Kitty was sinking deeper and deeper into despair, her head drooping in her hand. Homer looked at her, then thumped his glass down on the table and picked up a quarterly review. “Say,” he said, “isn’t this the one with your thing in it? The one with all the q’s? Yes, here it is—‘Quit me no quits.’ And all those queries and quixoticisms and querulousnesses. That’s the one.”

“Oh, did you like that?” Kitty smiled. “I had fun with all those q’s.” She sat up suddenly. “Two things, Homer. First. I’ve got a lot of my salary saved up, and I can pay you more money anytime. How about right now?”

“Oh, Jesus, no. I’ve been well enough paid already. If I want more, I’ll tell you. For God’s sake, shut up.”

“Well, all right, but I’m not a charity case. I’m going to pay you what’s right and proper. Second. I’m going back to Nantucket. I’ll miss my classes for the rest of the year, but I know Dr. Winter will take over for me, and the university would probably be better off without an embarrassing person like me on its hands anyway.”

“But Jesus Christ, what are you going back there for?”

“I’ve got to find out what really happened to Helen Green.”

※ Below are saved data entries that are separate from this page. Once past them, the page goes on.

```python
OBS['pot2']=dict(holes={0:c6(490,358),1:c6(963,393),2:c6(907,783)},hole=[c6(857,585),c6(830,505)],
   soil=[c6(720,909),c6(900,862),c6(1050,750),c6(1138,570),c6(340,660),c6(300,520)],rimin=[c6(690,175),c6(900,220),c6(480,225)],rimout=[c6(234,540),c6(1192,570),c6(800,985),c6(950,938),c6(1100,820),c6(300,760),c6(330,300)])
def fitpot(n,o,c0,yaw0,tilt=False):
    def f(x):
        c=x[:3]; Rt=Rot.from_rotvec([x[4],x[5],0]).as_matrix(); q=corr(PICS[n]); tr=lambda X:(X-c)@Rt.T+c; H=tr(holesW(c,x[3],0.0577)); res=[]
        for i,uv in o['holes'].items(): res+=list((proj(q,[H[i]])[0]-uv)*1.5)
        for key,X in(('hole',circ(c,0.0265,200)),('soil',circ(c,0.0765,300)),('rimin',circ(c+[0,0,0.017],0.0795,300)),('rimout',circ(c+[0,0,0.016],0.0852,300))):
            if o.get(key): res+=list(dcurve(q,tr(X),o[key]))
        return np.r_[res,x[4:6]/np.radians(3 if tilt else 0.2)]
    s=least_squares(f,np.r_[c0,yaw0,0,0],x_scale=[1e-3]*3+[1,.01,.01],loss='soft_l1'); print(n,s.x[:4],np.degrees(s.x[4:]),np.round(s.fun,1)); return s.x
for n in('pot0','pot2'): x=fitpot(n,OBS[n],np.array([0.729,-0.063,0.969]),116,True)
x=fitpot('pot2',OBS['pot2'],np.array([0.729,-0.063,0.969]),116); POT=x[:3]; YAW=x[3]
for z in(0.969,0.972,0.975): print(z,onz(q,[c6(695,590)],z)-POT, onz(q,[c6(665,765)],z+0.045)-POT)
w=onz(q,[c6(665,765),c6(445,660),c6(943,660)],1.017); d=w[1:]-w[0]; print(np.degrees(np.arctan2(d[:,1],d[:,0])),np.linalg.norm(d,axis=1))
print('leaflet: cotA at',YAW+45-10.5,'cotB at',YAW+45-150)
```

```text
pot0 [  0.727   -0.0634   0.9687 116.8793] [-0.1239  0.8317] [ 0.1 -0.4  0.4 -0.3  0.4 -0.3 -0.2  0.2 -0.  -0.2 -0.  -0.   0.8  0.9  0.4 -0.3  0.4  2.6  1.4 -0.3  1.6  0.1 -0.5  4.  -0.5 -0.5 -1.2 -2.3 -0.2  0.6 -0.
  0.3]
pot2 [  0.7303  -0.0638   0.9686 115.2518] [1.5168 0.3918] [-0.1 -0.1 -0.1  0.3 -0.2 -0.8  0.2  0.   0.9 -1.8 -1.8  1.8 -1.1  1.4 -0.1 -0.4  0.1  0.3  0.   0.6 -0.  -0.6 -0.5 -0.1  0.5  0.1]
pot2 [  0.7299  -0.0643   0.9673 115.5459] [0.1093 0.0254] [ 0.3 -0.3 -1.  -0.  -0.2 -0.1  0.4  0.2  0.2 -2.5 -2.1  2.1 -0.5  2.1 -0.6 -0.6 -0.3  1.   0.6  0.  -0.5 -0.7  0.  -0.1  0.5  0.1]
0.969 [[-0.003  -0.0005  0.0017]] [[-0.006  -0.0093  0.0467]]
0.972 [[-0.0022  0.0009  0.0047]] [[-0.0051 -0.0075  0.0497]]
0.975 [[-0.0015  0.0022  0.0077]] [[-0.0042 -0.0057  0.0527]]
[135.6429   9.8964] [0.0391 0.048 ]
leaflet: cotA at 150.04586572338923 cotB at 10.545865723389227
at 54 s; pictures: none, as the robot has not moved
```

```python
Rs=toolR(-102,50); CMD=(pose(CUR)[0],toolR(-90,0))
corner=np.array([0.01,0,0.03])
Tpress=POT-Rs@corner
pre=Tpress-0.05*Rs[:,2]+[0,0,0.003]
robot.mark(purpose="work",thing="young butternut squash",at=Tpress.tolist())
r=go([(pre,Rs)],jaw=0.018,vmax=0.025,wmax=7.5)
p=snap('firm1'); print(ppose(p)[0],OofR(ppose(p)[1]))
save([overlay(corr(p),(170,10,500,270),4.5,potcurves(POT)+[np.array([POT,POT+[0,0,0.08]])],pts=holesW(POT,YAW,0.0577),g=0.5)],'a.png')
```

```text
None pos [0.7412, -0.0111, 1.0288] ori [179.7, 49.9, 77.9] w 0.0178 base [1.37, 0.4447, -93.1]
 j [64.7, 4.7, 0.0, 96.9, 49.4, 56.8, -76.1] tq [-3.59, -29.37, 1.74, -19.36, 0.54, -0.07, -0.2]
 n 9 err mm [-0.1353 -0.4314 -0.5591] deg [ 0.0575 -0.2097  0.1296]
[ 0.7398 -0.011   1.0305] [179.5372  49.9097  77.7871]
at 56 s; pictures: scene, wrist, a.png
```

“You don’t trust me.” Homer stood up, offended. “My God, you get hired and fired pretty damned fast by some people.”

“No, no, Homer, it isn’t that.” Kitty stood up too and grinned at him. “I just have this feeling that it’s not just a matter of finding blood on things, and so on. If I knew a little more about the island, maybe I could help you.”

“I see. You might discover that the moon makes a habit of falling on Great Point once a week. Okay, girl, I know what you mean. And I’d be grateful for that kind of help. Every police department ought to have an officer in charge of spiritual investigation. Serious deficiency in law enforcement and citizen protection throughout the land. I wish you could stay with the Doves, where I am, but they’ve only got the one spare room. I’m crowded in with old scallop dredges and fishing rods and lobster pots and boat hooks and rubber boots and nautical charts and coils of rope, and sometimes I even expect to feel the tide rising around my bed. But you won’t have any trouble finding a place to stay. It’ll be easy. After all, it’s off season.”